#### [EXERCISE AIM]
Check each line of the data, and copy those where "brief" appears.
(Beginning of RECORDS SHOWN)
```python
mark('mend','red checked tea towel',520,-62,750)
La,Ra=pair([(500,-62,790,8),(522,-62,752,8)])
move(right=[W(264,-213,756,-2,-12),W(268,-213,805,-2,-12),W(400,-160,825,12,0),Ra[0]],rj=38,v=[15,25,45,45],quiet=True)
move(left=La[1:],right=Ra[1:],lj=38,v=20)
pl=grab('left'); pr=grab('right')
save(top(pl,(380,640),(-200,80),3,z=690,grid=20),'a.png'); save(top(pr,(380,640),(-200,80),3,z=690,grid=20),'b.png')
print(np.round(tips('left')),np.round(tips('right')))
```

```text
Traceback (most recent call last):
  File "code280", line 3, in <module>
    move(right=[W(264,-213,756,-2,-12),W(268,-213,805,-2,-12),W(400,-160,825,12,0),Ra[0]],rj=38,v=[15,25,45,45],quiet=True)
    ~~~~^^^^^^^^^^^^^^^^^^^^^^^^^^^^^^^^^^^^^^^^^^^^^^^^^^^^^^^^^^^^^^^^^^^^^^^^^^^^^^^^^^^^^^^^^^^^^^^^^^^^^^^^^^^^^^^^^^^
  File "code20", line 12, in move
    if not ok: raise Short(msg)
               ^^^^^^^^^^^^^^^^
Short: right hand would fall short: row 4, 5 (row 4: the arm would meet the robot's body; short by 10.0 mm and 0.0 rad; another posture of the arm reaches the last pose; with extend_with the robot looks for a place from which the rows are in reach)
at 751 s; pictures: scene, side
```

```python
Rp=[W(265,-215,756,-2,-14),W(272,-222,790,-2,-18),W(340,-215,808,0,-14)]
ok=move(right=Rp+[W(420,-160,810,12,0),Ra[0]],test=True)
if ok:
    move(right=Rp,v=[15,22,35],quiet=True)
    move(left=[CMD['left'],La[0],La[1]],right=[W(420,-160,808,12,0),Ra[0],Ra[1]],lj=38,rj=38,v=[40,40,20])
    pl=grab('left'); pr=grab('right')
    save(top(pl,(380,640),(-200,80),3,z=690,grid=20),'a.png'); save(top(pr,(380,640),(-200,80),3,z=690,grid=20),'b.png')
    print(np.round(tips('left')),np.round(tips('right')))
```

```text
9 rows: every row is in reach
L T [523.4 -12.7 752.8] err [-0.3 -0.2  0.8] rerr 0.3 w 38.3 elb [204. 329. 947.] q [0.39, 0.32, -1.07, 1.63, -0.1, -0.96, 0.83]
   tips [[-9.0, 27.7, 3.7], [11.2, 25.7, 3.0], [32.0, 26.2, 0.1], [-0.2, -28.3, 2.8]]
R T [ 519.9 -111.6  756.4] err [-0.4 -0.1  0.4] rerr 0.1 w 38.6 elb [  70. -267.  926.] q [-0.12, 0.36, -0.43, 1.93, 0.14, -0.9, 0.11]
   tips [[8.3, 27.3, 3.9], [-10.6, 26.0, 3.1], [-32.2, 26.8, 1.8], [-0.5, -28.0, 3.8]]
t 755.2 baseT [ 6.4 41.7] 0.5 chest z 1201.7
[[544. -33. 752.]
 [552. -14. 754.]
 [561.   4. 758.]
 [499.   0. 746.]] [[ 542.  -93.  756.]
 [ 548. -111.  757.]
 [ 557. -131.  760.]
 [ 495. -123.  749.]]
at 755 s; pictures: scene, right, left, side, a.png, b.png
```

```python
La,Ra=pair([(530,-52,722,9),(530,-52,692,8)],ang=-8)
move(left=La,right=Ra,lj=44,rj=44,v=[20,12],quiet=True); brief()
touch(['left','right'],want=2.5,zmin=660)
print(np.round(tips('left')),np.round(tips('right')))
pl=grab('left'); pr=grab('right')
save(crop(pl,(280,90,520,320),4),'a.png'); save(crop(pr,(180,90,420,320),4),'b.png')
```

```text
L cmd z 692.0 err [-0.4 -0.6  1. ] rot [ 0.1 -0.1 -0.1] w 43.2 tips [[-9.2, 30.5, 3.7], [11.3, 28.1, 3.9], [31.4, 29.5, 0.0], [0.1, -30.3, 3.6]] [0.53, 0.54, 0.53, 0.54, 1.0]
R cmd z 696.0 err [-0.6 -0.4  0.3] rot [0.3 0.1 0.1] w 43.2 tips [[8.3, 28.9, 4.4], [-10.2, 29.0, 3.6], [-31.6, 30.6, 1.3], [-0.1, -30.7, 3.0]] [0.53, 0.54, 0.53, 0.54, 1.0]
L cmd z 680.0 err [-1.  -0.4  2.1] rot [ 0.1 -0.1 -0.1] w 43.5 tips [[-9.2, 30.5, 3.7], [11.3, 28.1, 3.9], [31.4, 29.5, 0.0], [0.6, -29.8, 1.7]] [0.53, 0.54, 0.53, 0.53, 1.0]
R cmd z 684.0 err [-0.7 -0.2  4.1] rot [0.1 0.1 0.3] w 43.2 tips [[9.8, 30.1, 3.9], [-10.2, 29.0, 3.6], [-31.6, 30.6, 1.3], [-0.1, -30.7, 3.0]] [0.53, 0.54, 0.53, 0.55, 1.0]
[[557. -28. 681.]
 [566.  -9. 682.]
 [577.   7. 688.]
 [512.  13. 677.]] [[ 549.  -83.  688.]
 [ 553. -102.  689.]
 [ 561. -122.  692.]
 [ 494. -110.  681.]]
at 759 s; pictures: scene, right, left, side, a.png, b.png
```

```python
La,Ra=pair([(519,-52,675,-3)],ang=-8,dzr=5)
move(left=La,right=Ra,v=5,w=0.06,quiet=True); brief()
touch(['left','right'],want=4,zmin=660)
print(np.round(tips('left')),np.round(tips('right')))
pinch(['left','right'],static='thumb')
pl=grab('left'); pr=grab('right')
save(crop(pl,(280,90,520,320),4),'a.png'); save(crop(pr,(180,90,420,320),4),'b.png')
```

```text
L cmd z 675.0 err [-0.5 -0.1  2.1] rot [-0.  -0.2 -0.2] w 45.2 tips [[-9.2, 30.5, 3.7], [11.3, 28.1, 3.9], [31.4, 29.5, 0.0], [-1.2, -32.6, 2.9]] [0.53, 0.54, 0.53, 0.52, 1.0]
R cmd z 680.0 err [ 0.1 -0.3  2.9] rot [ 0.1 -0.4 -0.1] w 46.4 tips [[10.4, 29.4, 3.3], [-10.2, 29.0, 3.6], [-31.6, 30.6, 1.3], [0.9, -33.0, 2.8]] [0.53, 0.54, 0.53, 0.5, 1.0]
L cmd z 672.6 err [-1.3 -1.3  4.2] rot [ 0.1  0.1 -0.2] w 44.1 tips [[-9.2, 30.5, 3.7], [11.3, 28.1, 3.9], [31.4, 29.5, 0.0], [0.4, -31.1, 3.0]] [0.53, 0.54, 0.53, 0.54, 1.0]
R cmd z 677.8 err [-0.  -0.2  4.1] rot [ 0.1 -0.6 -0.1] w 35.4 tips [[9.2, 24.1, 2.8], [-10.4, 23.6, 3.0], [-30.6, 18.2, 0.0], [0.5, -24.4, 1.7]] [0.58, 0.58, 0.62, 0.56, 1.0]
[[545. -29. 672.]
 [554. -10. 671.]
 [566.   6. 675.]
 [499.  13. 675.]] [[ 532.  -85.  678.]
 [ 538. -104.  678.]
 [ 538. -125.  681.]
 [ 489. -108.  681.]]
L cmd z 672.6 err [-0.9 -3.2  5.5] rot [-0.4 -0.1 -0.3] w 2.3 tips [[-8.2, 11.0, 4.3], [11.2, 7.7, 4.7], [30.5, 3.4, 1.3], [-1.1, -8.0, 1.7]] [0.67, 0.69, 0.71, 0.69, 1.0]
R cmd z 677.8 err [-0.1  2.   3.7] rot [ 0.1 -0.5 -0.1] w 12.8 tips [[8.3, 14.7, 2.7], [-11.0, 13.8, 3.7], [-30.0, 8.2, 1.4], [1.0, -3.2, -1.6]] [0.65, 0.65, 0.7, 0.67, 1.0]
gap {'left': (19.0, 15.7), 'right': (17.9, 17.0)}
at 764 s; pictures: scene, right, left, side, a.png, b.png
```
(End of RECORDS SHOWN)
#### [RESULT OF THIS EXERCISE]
move(left=La,right=Ra,lj=44,rj=44,v=[20,12],quiet=True); brief()
move(left=La,right=Ra,v=5,w=0.06,quiet=True); brief()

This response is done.